The film improves greatly when they put a human face onscreen that people recognize, such as John Stockton of the Utah Jazz, whose quick recovery from ankle sprains was due to his team’s chosen chiropractor, who also significantly reduced the team number of games missed from aggravated injuries, as he was able to get these high flying athletes to play pain free. Olympic skier Picabo Street was also able to recover quickly after a potentially career ending knee injury using the work of a chiropractor, who uses a less invasive procedure, taking a more holistic approach to the human body and how it can best recover.
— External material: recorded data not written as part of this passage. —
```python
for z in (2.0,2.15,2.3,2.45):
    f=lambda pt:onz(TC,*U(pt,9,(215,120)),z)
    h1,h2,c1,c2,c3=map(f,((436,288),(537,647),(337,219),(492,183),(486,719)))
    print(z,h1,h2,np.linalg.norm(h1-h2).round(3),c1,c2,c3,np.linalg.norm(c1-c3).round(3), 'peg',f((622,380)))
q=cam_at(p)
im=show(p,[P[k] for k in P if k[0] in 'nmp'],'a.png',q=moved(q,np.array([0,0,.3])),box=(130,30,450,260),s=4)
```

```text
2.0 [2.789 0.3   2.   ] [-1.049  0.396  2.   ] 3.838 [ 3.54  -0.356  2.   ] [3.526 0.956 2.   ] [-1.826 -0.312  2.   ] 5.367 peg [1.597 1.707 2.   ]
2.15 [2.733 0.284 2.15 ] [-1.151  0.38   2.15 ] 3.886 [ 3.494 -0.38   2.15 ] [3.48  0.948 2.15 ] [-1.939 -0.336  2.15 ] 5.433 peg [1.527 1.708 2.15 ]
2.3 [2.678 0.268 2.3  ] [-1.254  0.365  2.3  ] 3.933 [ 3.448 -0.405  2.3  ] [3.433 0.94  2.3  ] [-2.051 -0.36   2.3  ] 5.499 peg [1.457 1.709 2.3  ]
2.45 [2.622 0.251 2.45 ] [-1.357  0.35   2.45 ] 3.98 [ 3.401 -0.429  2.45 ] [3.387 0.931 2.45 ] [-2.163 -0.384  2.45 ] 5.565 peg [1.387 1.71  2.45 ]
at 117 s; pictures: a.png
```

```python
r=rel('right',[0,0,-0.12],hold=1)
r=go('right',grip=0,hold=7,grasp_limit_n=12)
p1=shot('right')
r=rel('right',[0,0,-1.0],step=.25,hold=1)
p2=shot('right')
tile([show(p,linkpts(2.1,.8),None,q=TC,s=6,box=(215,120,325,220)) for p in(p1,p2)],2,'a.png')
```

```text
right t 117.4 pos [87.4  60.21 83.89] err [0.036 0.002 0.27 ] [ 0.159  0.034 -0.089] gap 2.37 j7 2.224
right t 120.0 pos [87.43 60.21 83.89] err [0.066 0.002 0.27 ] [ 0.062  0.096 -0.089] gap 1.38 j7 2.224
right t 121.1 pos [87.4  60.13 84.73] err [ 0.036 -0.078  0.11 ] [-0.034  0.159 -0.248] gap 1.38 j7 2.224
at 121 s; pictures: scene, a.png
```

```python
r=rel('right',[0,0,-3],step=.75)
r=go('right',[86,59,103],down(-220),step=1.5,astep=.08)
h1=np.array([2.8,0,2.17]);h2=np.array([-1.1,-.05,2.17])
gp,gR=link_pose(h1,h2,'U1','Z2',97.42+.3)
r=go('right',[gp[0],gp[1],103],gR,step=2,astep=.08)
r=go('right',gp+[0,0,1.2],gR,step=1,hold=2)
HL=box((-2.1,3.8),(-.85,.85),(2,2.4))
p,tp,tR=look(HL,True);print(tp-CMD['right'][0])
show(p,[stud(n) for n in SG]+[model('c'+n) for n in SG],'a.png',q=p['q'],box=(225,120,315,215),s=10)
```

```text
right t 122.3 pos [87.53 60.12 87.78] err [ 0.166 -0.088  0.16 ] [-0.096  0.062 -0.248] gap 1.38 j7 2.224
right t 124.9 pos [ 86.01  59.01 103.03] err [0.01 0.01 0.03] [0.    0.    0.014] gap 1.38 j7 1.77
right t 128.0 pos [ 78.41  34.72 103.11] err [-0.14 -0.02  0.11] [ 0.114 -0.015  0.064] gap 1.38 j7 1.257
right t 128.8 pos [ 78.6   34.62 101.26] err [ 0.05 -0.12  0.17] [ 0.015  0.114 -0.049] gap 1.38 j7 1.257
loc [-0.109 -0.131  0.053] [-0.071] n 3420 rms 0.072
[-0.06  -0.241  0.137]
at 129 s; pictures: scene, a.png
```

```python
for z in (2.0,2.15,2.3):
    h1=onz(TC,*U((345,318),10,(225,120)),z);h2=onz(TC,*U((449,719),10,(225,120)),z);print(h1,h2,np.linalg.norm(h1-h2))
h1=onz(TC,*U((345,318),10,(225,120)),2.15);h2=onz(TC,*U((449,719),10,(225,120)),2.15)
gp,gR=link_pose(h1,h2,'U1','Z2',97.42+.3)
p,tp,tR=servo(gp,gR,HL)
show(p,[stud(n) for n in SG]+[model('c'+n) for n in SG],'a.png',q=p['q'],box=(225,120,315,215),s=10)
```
Perhaps the star of the film is a PhD biochemist Dr. Stanislaw Burzynski, the target of multiple harassing lawsuits to discredit his findings, who has won one of the largest legal battles with the Food & Drug Administration in U.S. history, a 14-year journey to obtain FDA approved clinical trials for a cancer fighting treatment known as antineoplaston therapy. Despite industry claims that his groundbreaking treatment is unproven, Burzynski is the only scientist in history to have cured a childhood inoperable brainstem glioma. Among the most effective screen characters was an Inuit Alaskan Iditarod announcer whose family had a history of lupus, where her mother eventually committed suicide, yet after considerable effort in diagnosing her own illness, she discovered it may be the presence of Lyme disease instead, which through the help of natural health practitioners could be successfully extracted from her system. Another mother’s infant child was born prematurely but survived, but the family refused to give such a small child Phenobarbital for potential seizures, using the hand healing methods of chiropractics instead which seems to have jump started his brain, making him a much more active and intelligent kid. While there’s never any attempt to offer a differing point of view, and often there’s little follow up on featured patients, the film also makes an overreaching attempt to tackle genetic modification in the food industry, suggesting there are benefits to eating organic, but they tackle on too much unsubstantiated information at the end which only undermines the credibility of the entire film. Overall, while common sense suggests patients should integrate a whole body approach to health, including trying the benefits of alternative medicine, the film does play like a chiropractic infomercial.